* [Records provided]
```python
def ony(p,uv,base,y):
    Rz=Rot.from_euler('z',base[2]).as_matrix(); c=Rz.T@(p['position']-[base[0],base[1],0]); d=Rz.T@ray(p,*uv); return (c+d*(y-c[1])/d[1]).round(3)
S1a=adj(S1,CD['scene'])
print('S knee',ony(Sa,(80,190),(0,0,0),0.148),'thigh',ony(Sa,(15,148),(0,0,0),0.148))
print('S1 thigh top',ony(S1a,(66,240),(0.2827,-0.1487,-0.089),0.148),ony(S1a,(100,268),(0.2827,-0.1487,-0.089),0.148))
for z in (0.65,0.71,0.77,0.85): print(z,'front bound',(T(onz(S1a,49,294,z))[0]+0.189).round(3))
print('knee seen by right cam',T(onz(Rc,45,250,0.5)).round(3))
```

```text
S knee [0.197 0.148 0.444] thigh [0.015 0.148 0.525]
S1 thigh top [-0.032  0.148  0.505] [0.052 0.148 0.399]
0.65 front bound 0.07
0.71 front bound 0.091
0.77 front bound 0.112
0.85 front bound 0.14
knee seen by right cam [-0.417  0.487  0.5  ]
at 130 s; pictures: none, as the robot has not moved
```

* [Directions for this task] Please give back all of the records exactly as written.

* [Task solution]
```python
def ony(p,uv,base,y):
    Rz=Rot.from_euler('z',base[2]).as_matrix(); c=Rz.T@(p['position']-[base[0],base[1],0]); d=Rz.T@ray(p,*uv); return (c+d*(y-c[1])/d[1]).round(3)
S1a=adj(S1,CD['scene'])
print('S knee',ony(Sa,(80,190),(0,0,0),0.148),'thigh',ony(Sa,(15,148),(0,0,0),0.148))
print('S1 thigh top',ony(S1a,(66,240),(0.2827,-0.1487,-0.089),0.148),ony(S1a,(100,268),(0.2827,-0.1487,-0.089),0.148))
for z in (0.65,0.71,0.77,0.85): print(z,'front bound',(T(onz(S1a,49,294,z))[0]+0.189).round(3))
print('knee seen by right cam',T(onz(Rc,45,250,0.5)).round(3))
```

```text
S knee [0.197 0.148 0.444] thigh [0.015 0.148 0.525]
S1 thigh top [-0.032  0.148  0.505] [0.052 0.148 0.399]
0.65 front bound 0.07
0.71 front bound 0.091
0.77 front bound 0.112
0.85 front bound 0.14
knee seen by right cam [-0.417  0.487  0.5  ]
at 130 s; pictures: none, as the robot has not moved
```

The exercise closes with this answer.